By establishing a strong sense of tension at the beginning of the essay, "In the
Waiting Room" succeeds where other personal reflection works often falter. The
author does not begin with a topic sentence or other device that states the essay's point right away. To do so in this sort of essay would be to make the piece too much like a "what-I-did-last-summer" narrative. Instead, the reader is kept in suspense until the second paragraph of the piece of that which is causing the author's angst. Only then does the author spell out that it is his impending wrist surgery – and not
a shot or test results – which has caused such great anxiety. As the essay continues, the author uses the occasion of waiting for the surgery to reflect on many of his complementary attributes: writer, athlete, coward and stoic. Overall, the writing is clear and unpretentious.

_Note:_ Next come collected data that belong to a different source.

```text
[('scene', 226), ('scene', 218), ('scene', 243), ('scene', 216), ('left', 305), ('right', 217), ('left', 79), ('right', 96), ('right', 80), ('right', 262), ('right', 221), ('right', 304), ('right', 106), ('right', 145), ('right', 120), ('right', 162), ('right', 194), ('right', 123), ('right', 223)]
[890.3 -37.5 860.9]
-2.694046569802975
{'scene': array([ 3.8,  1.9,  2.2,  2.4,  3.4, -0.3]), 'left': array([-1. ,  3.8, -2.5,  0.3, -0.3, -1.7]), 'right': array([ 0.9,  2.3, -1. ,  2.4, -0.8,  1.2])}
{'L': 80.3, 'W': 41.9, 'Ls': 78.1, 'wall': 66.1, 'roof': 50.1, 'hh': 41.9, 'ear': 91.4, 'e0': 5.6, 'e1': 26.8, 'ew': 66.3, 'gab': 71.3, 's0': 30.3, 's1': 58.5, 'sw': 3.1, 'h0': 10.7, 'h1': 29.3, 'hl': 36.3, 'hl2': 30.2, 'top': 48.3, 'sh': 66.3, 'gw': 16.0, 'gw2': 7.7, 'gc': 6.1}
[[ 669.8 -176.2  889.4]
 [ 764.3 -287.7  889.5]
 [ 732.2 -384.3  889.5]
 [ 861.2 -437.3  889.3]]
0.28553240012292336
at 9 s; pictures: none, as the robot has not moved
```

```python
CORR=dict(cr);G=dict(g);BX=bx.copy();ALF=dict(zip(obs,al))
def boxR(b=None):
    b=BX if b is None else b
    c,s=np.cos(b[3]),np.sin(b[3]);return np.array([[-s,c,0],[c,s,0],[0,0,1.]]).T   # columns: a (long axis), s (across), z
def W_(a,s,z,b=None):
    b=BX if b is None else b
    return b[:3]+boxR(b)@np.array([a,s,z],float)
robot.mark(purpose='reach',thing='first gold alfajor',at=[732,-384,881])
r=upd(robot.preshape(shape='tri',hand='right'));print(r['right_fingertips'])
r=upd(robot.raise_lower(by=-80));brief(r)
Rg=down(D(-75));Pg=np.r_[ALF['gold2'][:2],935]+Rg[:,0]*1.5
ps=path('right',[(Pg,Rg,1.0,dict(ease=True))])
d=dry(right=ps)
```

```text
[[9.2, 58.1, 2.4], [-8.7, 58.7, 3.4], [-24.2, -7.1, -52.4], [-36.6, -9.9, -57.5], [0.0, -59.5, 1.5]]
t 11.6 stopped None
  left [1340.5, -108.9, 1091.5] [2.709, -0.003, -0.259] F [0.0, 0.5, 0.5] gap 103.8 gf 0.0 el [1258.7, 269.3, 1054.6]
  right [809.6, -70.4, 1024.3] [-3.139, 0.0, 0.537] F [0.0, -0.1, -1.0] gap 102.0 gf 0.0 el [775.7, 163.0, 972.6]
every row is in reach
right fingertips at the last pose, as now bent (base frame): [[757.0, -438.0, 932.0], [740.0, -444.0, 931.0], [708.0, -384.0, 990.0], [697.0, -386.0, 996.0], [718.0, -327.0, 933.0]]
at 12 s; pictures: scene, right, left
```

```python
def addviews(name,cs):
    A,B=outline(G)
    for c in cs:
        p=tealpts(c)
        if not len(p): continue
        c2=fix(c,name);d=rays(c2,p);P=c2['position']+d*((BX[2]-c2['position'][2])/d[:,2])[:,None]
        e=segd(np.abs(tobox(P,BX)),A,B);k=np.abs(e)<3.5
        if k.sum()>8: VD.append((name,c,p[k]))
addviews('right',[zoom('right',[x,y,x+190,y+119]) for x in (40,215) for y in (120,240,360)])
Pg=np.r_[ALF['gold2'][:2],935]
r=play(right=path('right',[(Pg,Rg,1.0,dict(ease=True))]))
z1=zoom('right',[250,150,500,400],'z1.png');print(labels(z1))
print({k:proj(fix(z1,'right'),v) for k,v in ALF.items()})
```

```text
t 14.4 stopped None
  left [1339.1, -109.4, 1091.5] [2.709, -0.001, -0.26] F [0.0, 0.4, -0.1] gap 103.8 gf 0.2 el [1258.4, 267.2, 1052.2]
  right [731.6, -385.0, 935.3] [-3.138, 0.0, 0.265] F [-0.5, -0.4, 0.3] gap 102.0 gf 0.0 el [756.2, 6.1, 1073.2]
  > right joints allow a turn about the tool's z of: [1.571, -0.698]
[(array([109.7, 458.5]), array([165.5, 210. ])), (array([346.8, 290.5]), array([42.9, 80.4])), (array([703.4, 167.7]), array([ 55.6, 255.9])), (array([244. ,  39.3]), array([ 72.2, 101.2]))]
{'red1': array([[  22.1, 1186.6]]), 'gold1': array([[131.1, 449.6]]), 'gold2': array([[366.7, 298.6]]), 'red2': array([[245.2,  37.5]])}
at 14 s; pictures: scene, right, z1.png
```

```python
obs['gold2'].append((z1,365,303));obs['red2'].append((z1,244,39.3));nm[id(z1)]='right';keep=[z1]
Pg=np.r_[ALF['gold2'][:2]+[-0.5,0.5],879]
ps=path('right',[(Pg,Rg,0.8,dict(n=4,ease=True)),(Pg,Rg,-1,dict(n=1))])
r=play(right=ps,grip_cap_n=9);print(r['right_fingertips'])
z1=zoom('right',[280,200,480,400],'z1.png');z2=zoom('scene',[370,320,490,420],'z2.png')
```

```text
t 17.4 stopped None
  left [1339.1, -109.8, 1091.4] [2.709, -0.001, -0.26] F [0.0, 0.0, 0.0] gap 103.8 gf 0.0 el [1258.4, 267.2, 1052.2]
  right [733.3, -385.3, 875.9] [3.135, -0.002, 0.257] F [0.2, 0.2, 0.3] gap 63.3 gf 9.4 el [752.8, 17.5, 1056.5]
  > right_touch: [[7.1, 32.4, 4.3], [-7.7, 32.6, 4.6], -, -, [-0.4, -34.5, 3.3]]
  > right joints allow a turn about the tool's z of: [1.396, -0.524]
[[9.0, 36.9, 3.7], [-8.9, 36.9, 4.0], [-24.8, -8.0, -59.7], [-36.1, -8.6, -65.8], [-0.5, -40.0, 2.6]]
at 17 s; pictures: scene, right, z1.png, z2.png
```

Yet in illustrating his multiple roles, the author tends to lose focus of the essay's
overall point. Where it seems like the author portrays himself as an avid writer from the flow of the first paragraph, the reader is surprised to learn that the author is actually a self-described "jock" who plays squash. Before returning to the topic of the operation, the author takes another moment to reflect on his motivation for
participating in sports. The essay loses significant steam and regains it only with the announcement that the author hopes to observe his own surgery. While interesting independently, these complications distract from the overall point. An essayist must
be aware of the need to ensure that the flow of writing maintains a definite sense of direction – and doesn't meander too far from that path.